Правило номер два для журналиста: никогда не показывай, как тебе нужна эта статья. (Правило номер один: никогда не принимай отказ.) Но что-то в поведении Сары, в ее теплоте и спокойствии спровоцировало меня на откровенность. Я продолжила, надеясь на лучшее, и рассказала о Риде и о его журнале.
– Он поручил мне это задание, – сказала я. – Написать что-нибудь новое о Пикассо. Только он не знает, что я обратилась к вам; это мой маленький секрет.
Сара наклонилась ко мне:
– Тогда давайте посмотрим, что можно найти в каше моих воспоминаний. Мне нравится дружить с женщинами, но некоторые вещи, конечно же, останутся в тени. У всех есть свои тайны…
– Разумеется. – Я уже думала о запертых дверях и о ключах, которые их отворяют.
– Поскольку вы принесли цветы, я расскажу вам о цветах, – сказала Сара. – О Пикассо и о том, что могло бы случиться, если бы не было цветов.
Она помедлила, наклонив голову, и выдержала многозначительную паузу.
– Когда она умерла?.. Ваша мать?
– Несколько месяцев назад.
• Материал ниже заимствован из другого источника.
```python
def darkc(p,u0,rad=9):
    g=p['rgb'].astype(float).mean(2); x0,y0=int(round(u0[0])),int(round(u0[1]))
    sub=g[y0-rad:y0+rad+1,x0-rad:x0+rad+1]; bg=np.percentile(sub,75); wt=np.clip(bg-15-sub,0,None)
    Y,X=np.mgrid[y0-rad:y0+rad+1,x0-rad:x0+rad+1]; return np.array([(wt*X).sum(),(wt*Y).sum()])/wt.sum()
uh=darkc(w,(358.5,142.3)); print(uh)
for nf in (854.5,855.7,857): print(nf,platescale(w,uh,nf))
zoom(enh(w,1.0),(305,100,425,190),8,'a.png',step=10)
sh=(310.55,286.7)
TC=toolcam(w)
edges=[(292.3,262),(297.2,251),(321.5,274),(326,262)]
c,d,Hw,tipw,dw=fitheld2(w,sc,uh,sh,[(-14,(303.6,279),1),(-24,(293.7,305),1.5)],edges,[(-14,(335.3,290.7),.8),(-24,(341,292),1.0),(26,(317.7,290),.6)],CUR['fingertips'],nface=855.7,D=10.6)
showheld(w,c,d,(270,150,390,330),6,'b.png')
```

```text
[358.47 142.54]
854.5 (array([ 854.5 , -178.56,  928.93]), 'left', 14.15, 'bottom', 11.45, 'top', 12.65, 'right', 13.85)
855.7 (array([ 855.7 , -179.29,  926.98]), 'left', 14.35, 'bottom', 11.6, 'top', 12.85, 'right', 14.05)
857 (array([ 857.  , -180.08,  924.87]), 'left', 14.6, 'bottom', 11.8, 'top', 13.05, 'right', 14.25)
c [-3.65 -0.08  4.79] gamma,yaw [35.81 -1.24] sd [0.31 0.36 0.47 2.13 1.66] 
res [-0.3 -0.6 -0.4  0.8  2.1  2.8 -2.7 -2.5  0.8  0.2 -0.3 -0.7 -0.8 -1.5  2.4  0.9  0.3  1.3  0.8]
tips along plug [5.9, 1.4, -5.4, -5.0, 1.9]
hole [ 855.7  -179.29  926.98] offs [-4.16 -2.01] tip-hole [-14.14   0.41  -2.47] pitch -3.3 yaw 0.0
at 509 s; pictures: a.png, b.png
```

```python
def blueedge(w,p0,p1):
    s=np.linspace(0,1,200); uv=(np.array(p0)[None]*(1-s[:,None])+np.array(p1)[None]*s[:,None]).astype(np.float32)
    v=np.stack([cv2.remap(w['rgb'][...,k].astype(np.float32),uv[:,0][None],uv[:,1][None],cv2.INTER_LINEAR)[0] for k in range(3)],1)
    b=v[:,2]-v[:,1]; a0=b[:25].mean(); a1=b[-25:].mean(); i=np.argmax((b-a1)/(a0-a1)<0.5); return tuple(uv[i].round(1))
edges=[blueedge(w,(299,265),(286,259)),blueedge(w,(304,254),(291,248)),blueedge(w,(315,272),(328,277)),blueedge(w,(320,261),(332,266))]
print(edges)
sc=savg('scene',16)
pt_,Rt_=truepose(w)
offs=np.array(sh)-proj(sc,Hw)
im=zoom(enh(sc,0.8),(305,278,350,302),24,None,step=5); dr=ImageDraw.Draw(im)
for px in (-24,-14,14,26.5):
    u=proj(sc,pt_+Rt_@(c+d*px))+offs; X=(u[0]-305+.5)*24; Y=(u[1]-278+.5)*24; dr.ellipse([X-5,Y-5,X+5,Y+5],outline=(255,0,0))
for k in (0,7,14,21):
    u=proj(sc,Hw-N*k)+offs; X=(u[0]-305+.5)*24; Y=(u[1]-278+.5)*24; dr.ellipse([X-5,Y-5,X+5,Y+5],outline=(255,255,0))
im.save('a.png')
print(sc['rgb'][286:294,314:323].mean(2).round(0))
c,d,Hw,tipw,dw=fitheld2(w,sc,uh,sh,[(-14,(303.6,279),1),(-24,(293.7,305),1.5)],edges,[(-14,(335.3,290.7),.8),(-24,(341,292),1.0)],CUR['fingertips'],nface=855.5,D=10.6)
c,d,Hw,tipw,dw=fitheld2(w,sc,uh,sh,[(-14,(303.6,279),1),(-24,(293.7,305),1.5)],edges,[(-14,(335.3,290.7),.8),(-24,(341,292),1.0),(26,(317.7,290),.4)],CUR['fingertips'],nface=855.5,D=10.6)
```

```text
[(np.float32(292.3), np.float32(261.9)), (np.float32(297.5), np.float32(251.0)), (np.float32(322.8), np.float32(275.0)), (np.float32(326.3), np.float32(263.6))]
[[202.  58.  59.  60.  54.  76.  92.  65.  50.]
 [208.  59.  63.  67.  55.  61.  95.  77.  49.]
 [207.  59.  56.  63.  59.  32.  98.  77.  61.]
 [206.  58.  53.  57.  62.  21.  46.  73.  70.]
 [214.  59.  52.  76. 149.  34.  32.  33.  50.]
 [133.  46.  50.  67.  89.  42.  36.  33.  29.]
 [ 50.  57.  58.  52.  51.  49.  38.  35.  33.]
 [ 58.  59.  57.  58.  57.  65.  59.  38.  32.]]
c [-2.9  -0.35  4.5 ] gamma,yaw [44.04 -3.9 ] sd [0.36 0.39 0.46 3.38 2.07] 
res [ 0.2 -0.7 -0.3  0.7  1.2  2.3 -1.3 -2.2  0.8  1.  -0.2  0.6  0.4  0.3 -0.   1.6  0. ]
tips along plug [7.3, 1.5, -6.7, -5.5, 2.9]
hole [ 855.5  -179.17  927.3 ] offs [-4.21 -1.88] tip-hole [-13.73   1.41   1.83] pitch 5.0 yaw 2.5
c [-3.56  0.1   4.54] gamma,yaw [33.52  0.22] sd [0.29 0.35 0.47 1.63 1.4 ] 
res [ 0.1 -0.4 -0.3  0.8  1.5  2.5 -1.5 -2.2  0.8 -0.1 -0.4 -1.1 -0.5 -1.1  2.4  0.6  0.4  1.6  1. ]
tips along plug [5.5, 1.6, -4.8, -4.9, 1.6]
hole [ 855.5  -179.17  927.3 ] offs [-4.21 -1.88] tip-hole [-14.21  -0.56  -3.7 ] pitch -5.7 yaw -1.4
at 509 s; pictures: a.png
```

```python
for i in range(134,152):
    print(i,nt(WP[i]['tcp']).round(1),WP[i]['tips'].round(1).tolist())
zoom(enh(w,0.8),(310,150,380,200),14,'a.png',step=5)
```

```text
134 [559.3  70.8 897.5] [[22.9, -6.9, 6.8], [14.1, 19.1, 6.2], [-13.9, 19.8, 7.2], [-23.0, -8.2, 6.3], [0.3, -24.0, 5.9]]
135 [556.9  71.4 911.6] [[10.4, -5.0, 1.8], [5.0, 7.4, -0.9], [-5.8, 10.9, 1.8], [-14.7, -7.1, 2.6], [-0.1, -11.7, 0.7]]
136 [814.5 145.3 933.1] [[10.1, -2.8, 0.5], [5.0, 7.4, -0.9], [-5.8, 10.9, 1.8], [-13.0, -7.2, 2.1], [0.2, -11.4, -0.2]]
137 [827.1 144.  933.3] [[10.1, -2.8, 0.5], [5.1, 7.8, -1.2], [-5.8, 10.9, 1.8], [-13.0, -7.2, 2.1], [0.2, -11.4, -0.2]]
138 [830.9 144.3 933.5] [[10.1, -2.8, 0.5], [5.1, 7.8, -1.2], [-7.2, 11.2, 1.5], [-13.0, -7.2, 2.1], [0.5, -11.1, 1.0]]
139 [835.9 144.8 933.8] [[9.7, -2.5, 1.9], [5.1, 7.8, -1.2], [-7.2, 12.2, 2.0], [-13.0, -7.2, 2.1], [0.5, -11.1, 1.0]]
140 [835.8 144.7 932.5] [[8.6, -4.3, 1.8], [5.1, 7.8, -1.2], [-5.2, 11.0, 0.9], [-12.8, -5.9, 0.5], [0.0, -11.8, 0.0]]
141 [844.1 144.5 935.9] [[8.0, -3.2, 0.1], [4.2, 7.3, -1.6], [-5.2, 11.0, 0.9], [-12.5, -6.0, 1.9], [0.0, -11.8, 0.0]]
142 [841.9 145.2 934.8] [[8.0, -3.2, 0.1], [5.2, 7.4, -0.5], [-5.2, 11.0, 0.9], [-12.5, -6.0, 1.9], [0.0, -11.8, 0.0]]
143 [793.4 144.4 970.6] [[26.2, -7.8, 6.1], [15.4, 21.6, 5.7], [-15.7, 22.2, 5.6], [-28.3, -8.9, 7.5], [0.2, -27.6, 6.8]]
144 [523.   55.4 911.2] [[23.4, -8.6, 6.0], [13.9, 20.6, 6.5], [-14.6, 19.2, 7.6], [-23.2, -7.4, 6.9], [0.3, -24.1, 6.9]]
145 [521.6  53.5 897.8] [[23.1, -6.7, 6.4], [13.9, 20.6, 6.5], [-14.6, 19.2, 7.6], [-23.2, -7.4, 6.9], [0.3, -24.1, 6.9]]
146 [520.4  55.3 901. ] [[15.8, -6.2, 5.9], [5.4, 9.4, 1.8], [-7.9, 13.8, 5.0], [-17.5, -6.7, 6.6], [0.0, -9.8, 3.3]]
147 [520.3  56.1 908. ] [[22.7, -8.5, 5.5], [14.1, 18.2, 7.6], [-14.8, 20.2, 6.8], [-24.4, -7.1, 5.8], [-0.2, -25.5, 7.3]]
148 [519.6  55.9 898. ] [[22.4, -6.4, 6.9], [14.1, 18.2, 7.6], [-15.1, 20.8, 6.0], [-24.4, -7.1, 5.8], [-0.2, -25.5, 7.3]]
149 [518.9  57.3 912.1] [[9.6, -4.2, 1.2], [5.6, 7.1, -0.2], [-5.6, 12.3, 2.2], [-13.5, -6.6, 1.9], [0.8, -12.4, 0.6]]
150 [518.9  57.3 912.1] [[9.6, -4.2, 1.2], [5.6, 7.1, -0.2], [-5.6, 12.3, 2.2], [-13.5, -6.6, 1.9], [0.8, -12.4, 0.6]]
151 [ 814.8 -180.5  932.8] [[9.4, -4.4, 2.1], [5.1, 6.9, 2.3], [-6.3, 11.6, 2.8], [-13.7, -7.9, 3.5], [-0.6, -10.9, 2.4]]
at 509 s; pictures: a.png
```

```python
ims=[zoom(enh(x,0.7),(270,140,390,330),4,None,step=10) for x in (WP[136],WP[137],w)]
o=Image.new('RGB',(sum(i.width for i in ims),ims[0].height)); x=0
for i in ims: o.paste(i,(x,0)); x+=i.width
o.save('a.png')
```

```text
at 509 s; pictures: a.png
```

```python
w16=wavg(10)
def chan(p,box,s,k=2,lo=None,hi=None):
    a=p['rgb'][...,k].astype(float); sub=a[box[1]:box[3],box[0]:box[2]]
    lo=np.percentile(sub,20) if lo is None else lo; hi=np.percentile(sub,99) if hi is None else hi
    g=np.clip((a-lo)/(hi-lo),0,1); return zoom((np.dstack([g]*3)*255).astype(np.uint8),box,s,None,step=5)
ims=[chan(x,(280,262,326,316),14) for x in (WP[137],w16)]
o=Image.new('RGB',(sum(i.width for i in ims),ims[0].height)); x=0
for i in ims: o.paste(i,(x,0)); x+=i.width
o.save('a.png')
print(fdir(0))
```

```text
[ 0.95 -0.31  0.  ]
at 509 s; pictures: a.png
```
Я нашла вас через нее, благодаря полоске бумаги с газетной статьей о вашей дружбе с Пикассо, которую она оставила между страницами книги.
– У нее была статья обо мне?
– Да, вырезанная из газеты и использованная в качестве закладки.
– Понятно. – Ее лицо просветлело. – А теперь поговорим о Пабло Пикассо.
6
Сара
Впервые я увидела картину Пикассо в окне парижской галереи в 1923 году.
Там, за пыльным стеклом, находилась обычная ваза с цветами, желтыми и оранжевыми, как созвездие маленьких солнц. Серость пасмурного дня вдруг преобразилась в нечто радостное. Момент счастья, который мог не осуществиться, но всегда находился там, за стеклом, – нужно было лишь посмотреть.
Картина завораживала своим присутствием. Нельзя было увидеть ее и воскликнуть: «Эй, вот что-то новое!» Нет. Вы видели ее и думали: «Она всегда была там». Она была такой же неизменной, как наскальные рисунки, но при этом не являлась ни древней, ни новой. Нечто вроде проявления божественности, если хотите. Нечто вечное.
– Она изменила мою жизнь, – сказал мне Джеральд за день до того, когда попросил меня прогуляться возле галереи, чтобы я тоже могла это увидеть. – Если это картина, то такими я хочу видеть и собственные.